Paula Findlay and Sam Long lived up to their rankings with impressive wins at the Ironman 70.3 North American Championship

Photo by: Sean Haffey/ Getty Images for Ironman

With all the hype this year around the dueling pro triathlon series, fans have been blessed with a series of races featuring some of the sport’s biggest names. Both the PTO’s T100 series and the Ironman Pro Series got off to a bang with top fields at their first two events. Heading into the third Ironman Pro Series race – today’s Ironman 70.3 North American Championship in St. George, Utah – we were anticipating more of the same. In the end, though, the eventual winners proved to be in a class of their own as Sam Long (USA) dominated what we figured were a group of men who would be able to challenge him a bit more, while Paula Findlay (pictured above at Ironman 70.3 Oceanside) showed why she’s one of the sport’s top-ranked athletes over the 100 km and half distance.

Findlay at the front

The Canadian Olympian and silver medalist at the 2022 Ironman 70.3 World Championship in St. George would exit the water just 11 seconds behind swim leader Kate Curran (GBR). Australia’s Ellie Salthouse came out of the water with Findlay and rode with the two-time Canadian time trial champion for a few miles, but was “dispatched” (Salthouse’s description, not ours!) on one of the first climbs.
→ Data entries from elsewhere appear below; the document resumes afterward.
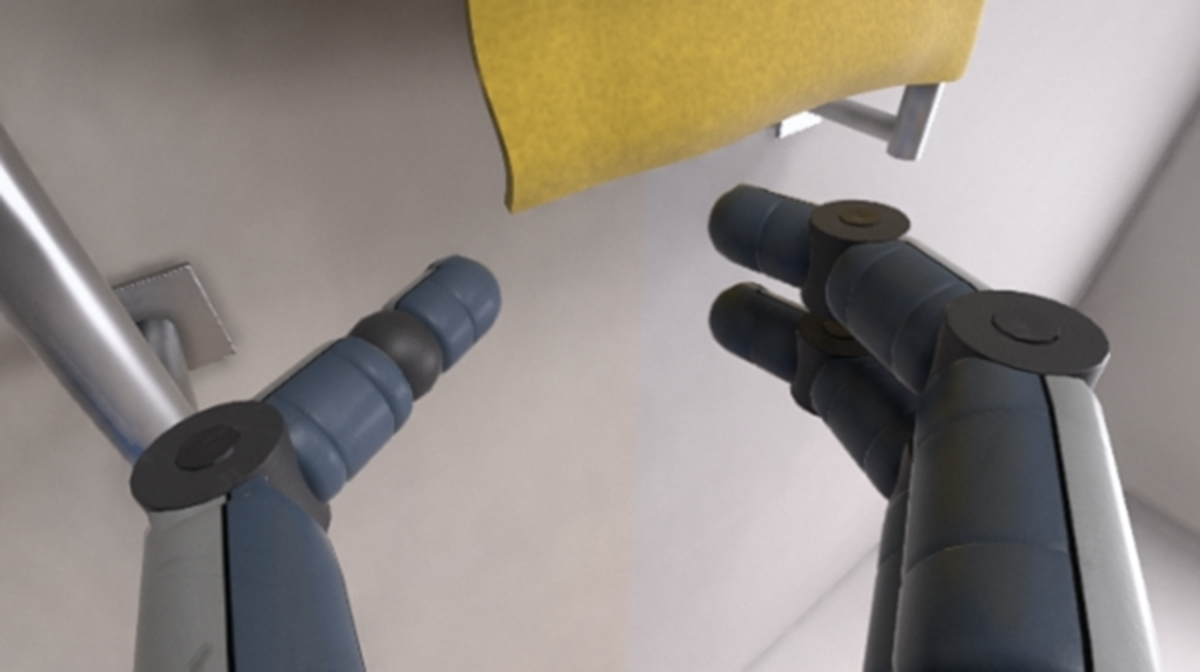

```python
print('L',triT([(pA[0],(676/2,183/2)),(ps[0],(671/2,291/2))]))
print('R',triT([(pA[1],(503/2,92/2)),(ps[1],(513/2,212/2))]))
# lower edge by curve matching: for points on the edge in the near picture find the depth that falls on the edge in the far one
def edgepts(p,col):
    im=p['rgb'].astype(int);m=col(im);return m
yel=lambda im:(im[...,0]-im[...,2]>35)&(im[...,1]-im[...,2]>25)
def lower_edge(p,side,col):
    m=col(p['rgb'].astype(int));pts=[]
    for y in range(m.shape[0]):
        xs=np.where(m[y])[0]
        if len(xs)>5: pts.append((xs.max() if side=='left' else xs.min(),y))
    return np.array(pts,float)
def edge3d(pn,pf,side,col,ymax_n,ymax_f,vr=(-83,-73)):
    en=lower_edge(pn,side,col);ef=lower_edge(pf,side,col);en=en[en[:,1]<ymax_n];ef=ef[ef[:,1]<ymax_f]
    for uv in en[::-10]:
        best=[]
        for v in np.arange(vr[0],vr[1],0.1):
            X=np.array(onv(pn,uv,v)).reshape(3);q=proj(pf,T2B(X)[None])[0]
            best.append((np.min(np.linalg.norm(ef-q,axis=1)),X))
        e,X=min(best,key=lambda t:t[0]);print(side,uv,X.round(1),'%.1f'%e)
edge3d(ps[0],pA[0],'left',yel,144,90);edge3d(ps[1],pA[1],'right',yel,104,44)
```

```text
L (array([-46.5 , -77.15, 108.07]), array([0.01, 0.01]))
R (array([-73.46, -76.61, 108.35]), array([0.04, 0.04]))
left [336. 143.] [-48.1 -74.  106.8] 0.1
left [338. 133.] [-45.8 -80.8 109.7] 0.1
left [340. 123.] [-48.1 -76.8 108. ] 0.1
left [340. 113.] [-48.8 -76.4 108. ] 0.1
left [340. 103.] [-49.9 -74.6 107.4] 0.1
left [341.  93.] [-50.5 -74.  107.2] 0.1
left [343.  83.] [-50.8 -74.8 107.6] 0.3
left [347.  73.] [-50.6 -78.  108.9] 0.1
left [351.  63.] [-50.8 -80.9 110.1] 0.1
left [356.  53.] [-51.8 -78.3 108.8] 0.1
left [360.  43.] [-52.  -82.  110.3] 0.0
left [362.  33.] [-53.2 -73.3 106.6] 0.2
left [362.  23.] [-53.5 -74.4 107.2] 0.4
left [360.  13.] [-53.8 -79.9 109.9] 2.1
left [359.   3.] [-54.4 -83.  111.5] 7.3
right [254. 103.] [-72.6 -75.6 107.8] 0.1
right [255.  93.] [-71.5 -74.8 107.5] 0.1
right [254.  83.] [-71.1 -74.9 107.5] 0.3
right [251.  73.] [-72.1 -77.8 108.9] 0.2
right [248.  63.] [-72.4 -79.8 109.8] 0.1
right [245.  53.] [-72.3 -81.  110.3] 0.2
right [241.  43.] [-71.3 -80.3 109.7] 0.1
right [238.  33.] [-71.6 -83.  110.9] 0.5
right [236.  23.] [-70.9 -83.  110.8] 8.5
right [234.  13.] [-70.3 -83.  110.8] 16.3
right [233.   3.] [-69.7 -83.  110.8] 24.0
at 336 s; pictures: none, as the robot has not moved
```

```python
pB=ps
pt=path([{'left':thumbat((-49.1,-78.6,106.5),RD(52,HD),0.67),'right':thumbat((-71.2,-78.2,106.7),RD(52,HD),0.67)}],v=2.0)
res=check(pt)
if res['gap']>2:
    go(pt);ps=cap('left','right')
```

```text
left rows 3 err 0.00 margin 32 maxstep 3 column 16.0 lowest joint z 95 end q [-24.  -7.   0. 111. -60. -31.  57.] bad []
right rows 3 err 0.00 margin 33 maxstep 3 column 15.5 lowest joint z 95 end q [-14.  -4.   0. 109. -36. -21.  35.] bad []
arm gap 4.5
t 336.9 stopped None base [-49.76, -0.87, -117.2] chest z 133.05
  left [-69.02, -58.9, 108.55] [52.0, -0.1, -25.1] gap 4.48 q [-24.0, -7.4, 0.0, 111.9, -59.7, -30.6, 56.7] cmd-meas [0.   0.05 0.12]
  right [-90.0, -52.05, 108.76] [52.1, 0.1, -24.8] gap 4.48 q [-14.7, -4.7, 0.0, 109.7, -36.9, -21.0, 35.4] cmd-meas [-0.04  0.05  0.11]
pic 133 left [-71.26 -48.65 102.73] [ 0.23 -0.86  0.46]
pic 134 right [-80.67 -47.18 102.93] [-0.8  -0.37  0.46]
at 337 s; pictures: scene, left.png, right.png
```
From there on Findlay remained in complete control of the race, finishing the bike 4:08 up on Salthouse, and 5:17 ahead of a group that included Americans Danielle Lewis, Jackie Hering and defending champion Jeanni Metzler.

Paula Findlay takes 25th at World TT Champs

Findlay would lose a bit of time to Salthouse on the run, but finished the race in 4:09:27, 2:28 ahead of Salthouse (4:11:56). Hering would post the day’s fastest run split to take third (4:12:50), with Metzler (4:14:47) finishing fourth and Curran rounding out the top five in 4:15:42. Lewis, who raced at Ironman Texas last weekend would hang on for sixth (4:21:22).

Long powers through on dry land

Sam Long on the bike at Ironman 70.3 Oceanside. Photo: Sean Haffey/ Getty Images for Ironman

Sam Long is enjoying an incredible year in 2024. He opened his season with a win at Ironman 70.3 Pucon, then took second at T100 Miami, Ironman 70.3 Oceanside and T100 Singapore. He’s done all that despite a series of “poor” (compared to the rest of the field) swims that have seen him well back starting the bike. In Miami, for example, he came perilously close to being lapped out of the race, but surged through the field to take an impressive second.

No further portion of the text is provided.